By their nature, nuclear systems can be very unforgiving if under-estimated. Those involved in the design, construction and operation of nuclear plants must respect the technology with which they are entrusted. Same goes for aerospace and aeronautic, and marine systems. There is some inherent tolerance to anomalies and errors, but there is only so much. Anyone involved must do their best to ensure the integrity of the design, its construction and its operation. There is no room for sloppiness, nor even complacency.

 

[mesa]

such regulation is necessary IMO. The process is thorough. It relies on good engineering practice...
...Anyone involved must do their best to ensure the integrity of the design, its construction and its operation. There is no room for sloppiness, nor even complacency.

If only this would translate into greater public confidence, it's unfortunate the current stigma involving nuclear power.

 

[Hiddencamper]

If only this would translate into greater public confidence, it's unfortunate the current stigma involving nuclear power.

I've been trying to say this for years.
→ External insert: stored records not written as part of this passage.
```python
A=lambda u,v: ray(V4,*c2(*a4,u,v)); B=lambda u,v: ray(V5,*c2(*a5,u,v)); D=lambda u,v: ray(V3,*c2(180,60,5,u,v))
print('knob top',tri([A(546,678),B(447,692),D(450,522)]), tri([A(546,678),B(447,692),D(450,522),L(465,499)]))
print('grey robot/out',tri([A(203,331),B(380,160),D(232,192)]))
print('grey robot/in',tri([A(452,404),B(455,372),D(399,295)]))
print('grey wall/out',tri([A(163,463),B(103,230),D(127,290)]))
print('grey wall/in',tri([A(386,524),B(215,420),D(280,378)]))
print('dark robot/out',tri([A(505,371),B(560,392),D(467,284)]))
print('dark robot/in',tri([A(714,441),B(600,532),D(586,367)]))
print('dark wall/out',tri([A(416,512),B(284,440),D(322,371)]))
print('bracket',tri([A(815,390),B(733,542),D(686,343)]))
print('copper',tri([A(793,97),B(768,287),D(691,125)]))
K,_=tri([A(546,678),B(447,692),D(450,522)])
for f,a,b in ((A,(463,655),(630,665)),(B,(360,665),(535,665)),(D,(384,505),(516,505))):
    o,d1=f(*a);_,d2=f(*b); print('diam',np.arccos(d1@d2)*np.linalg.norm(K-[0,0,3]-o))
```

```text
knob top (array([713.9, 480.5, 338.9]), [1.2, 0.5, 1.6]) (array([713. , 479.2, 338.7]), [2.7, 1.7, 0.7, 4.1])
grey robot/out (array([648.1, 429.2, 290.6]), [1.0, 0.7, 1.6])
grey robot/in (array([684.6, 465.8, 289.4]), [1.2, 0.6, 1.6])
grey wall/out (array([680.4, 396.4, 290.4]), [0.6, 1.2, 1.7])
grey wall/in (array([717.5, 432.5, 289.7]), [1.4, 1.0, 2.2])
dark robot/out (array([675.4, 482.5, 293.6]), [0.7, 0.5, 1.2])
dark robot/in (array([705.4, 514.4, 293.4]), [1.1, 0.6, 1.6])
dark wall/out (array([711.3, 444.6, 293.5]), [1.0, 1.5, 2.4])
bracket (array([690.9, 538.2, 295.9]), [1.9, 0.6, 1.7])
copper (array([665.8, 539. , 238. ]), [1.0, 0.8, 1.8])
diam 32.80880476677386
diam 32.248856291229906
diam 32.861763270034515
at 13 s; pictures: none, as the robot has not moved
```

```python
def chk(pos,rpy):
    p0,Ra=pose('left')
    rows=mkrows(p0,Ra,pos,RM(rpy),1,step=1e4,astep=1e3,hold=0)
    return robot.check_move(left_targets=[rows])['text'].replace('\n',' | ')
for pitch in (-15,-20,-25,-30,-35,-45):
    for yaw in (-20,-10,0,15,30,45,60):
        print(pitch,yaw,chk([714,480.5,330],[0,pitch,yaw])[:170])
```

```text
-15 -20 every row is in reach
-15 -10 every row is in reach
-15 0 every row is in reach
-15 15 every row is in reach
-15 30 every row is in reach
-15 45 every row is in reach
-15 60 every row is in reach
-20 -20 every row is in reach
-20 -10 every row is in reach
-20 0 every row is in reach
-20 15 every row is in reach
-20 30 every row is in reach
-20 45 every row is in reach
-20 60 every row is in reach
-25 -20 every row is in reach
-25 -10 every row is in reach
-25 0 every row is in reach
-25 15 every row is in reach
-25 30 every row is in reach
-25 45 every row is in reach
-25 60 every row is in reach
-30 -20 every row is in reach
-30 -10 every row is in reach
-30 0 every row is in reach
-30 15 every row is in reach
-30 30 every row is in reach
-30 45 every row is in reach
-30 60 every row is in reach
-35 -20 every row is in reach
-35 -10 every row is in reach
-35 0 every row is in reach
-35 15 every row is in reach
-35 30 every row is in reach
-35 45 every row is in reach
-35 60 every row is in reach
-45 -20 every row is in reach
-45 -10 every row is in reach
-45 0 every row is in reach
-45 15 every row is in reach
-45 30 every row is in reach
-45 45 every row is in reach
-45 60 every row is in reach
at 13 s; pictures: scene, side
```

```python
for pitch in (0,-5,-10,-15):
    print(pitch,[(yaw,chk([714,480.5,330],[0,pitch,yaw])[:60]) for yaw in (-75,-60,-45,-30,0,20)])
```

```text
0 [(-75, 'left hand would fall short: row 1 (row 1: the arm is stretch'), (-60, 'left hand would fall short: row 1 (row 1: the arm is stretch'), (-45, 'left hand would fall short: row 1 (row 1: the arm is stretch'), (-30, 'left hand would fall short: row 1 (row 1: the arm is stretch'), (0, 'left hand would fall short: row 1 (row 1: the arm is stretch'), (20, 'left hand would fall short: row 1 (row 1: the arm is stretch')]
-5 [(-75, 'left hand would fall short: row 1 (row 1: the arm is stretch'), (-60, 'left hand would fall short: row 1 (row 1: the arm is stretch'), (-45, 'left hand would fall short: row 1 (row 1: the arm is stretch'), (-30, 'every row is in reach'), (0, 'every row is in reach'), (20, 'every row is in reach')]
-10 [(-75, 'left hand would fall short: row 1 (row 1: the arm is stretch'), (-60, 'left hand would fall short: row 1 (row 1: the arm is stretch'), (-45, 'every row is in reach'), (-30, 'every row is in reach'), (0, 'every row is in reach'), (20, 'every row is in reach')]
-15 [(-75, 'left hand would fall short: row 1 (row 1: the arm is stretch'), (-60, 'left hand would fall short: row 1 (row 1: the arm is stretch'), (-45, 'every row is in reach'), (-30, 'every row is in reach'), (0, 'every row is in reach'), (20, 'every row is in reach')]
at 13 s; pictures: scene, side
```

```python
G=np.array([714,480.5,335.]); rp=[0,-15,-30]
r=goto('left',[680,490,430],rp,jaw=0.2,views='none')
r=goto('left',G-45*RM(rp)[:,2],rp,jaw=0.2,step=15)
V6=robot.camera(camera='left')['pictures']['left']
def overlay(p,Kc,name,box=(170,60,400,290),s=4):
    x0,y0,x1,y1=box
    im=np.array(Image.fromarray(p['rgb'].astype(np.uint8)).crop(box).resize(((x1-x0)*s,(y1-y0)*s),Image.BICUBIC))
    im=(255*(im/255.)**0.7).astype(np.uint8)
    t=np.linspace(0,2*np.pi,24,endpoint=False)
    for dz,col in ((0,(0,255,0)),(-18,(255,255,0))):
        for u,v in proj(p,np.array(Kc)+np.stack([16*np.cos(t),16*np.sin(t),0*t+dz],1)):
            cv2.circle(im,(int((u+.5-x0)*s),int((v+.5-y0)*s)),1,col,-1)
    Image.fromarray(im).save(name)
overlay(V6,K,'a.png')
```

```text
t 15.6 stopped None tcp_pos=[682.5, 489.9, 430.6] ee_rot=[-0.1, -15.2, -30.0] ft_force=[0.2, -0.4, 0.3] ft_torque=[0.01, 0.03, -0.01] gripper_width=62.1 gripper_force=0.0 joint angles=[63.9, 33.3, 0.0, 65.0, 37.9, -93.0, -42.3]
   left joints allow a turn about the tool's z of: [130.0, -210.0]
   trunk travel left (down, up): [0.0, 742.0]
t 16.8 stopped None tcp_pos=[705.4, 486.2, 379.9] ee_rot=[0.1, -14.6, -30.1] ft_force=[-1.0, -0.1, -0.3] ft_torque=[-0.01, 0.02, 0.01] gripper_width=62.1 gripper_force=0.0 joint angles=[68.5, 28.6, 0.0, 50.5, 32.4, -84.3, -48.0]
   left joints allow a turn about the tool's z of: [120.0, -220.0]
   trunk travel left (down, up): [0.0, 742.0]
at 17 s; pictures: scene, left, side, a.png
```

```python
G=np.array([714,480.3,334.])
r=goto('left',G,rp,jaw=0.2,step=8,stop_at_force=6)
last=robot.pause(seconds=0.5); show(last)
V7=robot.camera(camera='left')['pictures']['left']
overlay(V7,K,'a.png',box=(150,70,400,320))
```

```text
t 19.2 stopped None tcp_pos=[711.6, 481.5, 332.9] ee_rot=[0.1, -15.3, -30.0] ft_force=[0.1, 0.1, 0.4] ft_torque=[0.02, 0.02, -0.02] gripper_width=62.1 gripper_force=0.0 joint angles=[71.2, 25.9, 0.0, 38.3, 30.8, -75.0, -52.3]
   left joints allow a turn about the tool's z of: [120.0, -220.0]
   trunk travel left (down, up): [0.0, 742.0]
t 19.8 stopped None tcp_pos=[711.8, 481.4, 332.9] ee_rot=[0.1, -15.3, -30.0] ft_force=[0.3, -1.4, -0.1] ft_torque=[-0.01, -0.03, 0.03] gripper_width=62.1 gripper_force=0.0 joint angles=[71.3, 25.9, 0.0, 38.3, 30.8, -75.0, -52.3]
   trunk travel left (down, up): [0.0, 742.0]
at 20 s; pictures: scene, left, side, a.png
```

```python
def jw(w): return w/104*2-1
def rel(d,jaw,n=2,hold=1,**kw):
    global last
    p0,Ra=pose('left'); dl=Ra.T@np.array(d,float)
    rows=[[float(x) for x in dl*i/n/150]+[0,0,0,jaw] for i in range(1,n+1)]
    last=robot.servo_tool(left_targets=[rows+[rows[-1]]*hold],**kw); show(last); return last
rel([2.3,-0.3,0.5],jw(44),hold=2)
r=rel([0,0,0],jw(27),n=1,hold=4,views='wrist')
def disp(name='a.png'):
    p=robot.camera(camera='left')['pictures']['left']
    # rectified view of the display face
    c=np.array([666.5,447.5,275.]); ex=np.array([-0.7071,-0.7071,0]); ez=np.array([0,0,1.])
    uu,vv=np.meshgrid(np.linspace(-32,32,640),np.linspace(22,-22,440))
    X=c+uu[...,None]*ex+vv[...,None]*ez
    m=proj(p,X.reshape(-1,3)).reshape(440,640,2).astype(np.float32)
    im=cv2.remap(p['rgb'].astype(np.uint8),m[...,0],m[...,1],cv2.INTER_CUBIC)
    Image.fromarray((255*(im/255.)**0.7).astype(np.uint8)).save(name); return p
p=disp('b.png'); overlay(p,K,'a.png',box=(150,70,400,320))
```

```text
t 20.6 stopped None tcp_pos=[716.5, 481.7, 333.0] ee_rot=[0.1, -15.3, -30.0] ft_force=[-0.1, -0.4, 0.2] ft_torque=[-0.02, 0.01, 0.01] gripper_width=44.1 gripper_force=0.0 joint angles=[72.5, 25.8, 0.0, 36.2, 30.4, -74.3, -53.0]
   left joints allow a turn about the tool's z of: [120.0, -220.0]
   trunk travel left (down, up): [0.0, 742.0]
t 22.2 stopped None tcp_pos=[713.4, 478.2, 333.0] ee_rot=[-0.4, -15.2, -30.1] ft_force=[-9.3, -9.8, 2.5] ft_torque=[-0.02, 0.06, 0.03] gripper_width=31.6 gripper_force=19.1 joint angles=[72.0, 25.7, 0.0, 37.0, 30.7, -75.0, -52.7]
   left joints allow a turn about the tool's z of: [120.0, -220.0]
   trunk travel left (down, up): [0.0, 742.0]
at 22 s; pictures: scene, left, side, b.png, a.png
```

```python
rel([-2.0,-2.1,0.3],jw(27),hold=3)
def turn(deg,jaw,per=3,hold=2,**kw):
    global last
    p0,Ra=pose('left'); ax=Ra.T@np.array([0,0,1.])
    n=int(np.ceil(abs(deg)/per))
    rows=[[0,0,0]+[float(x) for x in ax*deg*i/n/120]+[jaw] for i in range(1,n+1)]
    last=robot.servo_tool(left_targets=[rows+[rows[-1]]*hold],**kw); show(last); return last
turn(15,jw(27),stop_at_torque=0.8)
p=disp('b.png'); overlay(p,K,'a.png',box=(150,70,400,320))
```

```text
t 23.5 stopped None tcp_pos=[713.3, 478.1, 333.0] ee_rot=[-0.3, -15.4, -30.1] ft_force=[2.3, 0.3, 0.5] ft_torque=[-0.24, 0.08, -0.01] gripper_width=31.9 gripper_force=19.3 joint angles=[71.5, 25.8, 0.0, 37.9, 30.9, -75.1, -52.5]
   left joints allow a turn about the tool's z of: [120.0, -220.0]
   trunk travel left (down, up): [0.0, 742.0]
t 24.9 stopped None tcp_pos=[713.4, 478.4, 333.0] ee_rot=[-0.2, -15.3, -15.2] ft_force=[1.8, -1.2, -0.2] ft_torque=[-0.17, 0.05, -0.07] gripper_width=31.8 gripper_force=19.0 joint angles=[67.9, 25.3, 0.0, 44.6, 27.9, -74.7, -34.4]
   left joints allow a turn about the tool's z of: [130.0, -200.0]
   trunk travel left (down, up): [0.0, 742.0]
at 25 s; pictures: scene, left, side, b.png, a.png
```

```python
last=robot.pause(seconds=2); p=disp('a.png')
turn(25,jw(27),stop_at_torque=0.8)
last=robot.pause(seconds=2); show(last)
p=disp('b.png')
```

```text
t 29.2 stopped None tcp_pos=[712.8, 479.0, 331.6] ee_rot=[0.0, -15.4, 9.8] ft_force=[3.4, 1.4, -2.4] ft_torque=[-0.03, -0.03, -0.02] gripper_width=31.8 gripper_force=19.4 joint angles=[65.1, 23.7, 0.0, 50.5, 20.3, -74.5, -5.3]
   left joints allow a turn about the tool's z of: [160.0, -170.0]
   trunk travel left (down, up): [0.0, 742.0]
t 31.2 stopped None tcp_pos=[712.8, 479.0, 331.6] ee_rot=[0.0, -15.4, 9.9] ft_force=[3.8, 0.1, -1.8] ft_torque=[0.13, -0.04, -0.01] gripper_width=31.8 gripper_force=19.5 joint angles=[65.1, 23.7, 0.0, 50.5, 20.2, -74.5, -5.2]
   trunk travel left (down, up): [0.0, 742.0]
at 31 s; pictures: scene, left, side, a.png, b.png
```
Unfortunately, if you tell the public, they complain you are using too much technical jargon, and if you don't tell them, then you are hiding something.

 

[Astronuc]

If only this would translate into greater public confidence, it's unfortunate the current stigma involving nuclear power.

Well, we can look at Fukushima, where certain vulnerabilities were overlooked or deliberately ignored or dismissed, or in aerospace, at the Challenger and Columbia disasters. In these cases, management over-ruled the technical judgement of engineers. We cannot allow that to happen again.

Had the Fukushima units survived intact, without loss of control, the story would be very different.

Hence, it is critical and necessary to understand and respect the physics of any nuclear energy system. Those who are not willing to accept that responsibility should stay out of nuclear energy. Same goes for aerospace and marine systems.

 

[mesa]

Well, we can look at Fukushima, where certain vulnerabilities were overlooked or deliberately ignored or dismissed, or in aerospace, at the Challenger and Columbia disasters. In these cases, management over-ruled the technical judgement of engineers. We cannot allow that to happen again.

Had the Fukushima units survived intact, without loss of control, the story would be very different.

Hence, it is critical and necessary to understand and respect the physics of any nuclear energy system. Those who are not willing to accept that responsibility should stay out of nuclear energy. Same goes for aerospace and marine systems.

Maybe the public needs to here more nuclear engineers talking about Fukishima in this regard. The industry has a long hard road ahead to re-gain public trust, an open and honest dialog like this may be a good place to start.